Contorno do Mestre Álvaro (para uso em Opinião da Gazeta somente)
Contorno do Mestre Álvaro Crédito: Fernando Madeira
Surpresa seria se não houvesse tanta burocracia, mesmo assim é preciso insistir publicamente: não faz sentido algum que, quase dois anos após a inauguração do Contorno do Mestre Álvaro, rota pensada para tirar a BR 101 do perímetro urbano da Serra, os quase 20 quilômetros entregues em dezembro de 2023  ainda não estejam sob a guarda da Ecovias Capixaba, que acabou de assinar novo contrato de concessão da via
Assim como se aguarda a municipalização do trecho urbano, do quilômetro 244,9 ao quilômetro 276,8. Conforme o prometido em 2022 pela gestão municipal da época, o novo Plano Diretor Municipal (PDM) da Serra iria prever ciclovias, viadutos, reduções de semáforos e galerias comerciais. Ou seja, uma cara de avenida para uma via que sempre teve tráfego intenso de veículos pesados. Afinal, é o trecho de uma das maiores rodovias do país fazendo parte da cidade. O avanço urbano para a Serra com a mudança é incontestável.

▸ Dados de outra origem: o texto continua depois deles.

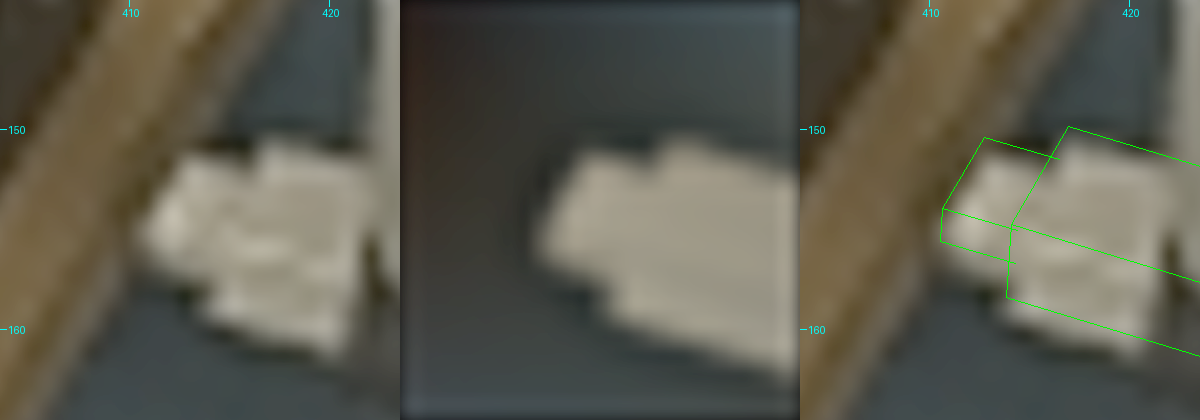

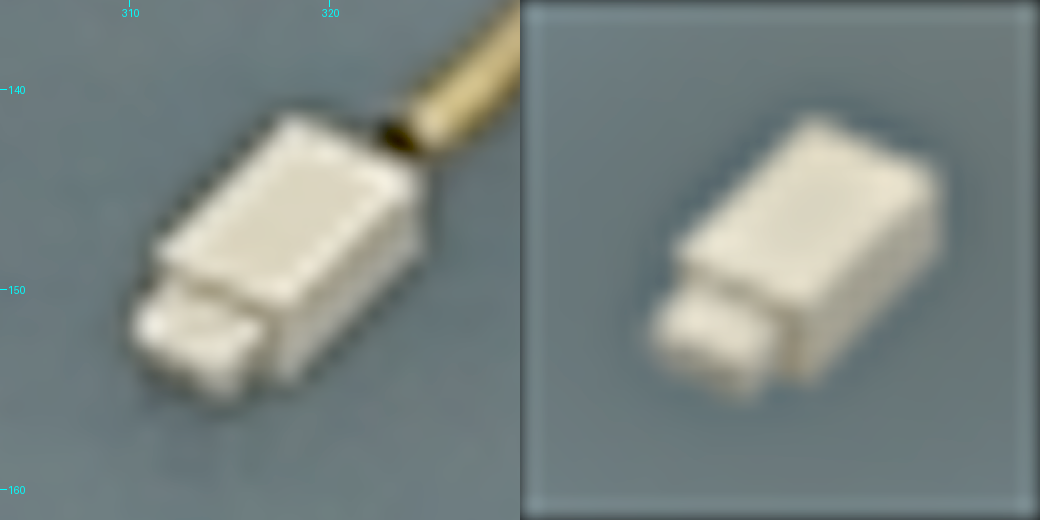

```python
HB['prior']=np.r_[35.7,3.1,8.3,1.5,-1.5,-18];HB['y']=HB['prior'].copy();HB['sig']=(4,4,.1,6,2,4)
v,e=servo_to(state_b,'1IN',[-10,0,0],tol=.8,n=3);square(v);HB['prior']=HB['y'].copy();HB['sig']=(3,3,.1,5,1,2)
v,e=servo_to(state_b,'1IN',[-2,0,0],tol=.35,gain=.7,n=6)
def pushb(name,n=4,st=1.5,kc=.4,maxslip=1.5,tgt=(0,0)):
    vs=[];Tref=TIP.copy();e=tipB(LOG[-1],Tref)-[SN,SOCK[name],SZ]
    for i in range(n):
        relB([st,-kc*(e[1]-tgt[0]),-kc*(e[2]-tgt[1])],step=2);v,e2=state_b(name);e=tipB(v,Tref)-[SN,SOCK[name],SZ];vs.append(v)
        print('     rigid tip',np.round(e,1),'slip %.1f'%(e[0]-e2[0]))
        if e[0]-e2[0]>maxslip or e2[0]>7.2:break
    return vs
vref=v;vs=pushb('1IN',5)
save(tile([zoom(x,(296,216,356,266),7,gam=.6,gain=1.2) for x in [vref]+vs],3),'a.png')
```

A oficialização dessa troca  não é mera formalidade. Ela muda tudo: melhora os serviços prestados aos usuários da BR 101, dá mais qualidade urbana aos moradores da cidade e acaba com qualquer insegurança jurídica.
Para quem passa pelo Contorno do Mestre Álvaro, é a garantia de manutenção feita pela concessionária, assim como a prestação de serviços como ambulância, veículos de inspeção e guinchos. É com a Ecovias assumindo o trecho que a concessão tem razão de ser nesse empreendimento viário com verbas federais para encurtar distâncias e aumentar a segurança do tráfego. Enquanto isso não ocorre, os reparos seguem feitos pelo Departamento Nacional de Infraestrutura de Transportes (Dnit).
A reversão dos trechos parou na etapa de arrolamento em janeiro de 2024, um mês após a inauguração do Contorno.  Nessa fase, é feito o levantamento de todos os bens existentes no trecho urbano da rodovia e no Contorno do Mestre Álvaro. A efetivação da troca agora está prevista para o fim deste ano. O trâmite em questão é supervisionado pela Agência Nacional de Transportes Terrestres (ANTT).
Vale lembrar que o Contorno do Mestre Álvaro foi uma obra cercada de problemas e atrasos. Acelerar esse processo é reduzir uma infinidade de possíveis entraves pelo caminho.  Mas, acima de tudo, é entregar à população o que foi prometido desde o início.